The author makes it very clear that a participatory economy will be difficult and challenging in the early years. He is not presenting a "Utopian" vision. Rather, he is presenting a realistic, democratic economy and way of living that will result in a society based on freedom, democracy, equality and cooperation ... in contrast to the exploitative, coercive, controlling, and undemocratic nature of capitalism.
One big reason why this taboo still holds sway has been the longstanding absence of an alternative to markets, and the necessity for the forging of a viable AND humane alternative. "You can't fight something with nothing" writes Robin Hahnel in his most recent book "Of The People, By The People: The Case for a Participatory Economy." For more than 20 years, Robin Hahnel has advocated in various fora and many books the anti-corporate, anti-market, anti-command-planning (i.e., anti-communist) model of economics known as "parecon" (participatory economics). This book represents the latest effort to get the ideas behind the model to as wide an audience as possible -- what the model is, why it's needed, how it would works, why he think it can work in a viable and human manner in real life, and how the model can be implemented. The book has a lot going for it: Like all of Hahnel's books, it is very clearly written and persuasively argued. Plus, it is much shorter than Hahnel's previous works (it's only about 150 pages long) and full of many more pithy and quotable remarks sprinkled throughout the book which made it engaging to read. Many activists, or even folks who stumble upon the book in a book store or online, who might be intrigued by the cover but otherwise be turned away because of a book advocating participatory economics might be deemed too long or too technical can now find themselves spending -- dare I say it -- an enjoyable evening or two reading "Of the People, By The People".
This book represents the latest book-length presentation of the model of participatory economics, and therein lies one possible problem.

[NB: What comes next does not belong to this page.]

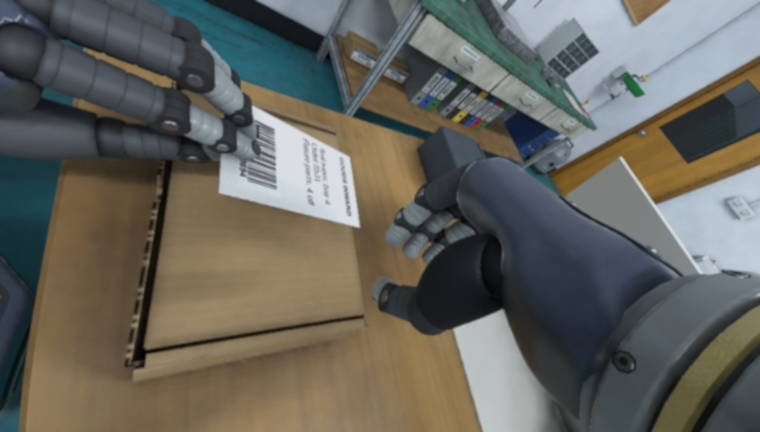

Many who have read the literature on participatory economics may think that this is just another rehash of the same points. Having read the literature on parecon and having read this book, I would respond back: (1) Repeated messages that are worthy of being repeated _need_ to be repeated if they're _not_ being repeated elsewhere (and they almost certainly aren't regarding parecon, even among dissident media). (2) "Of The People, By The People" didn't _feel_ to me like a rehash, a credit no doubt to the efforts to make this book as readable as possible for as wide an audience as possible.
Chapter 18 ("From Here To There") lists five areas of work necessary for making "system change" (the five areas are economic reform movements, experiments in equitable cooperation, electoral strategy, defending attacks, more concrete proposals). I myself would propose a sixth area -- the building and use of an independent media infrastructure which serve as a connective glue among all these efforts and as a rival to the corporate media (who, I should add, are increasingly leaving the game of what could be construed as journalism or even news coverage). Media are critical because, as recent research shows, you need to reach a 10% threshold in a population in order for an idea or notion (e.g, parecon) to take hold in a wider community. If that 10% threshold is _not_ met, the idea will _never_ take wider hold. It's debatable as to whether or not 10% of activists -- never mind the general public -- have even heard of participatory economics, putting aside if they agree with it and would take action around it. In order to reach that threshold, a media infrastructure will be necessary to help break the taboo of critiquing or abolishing markets.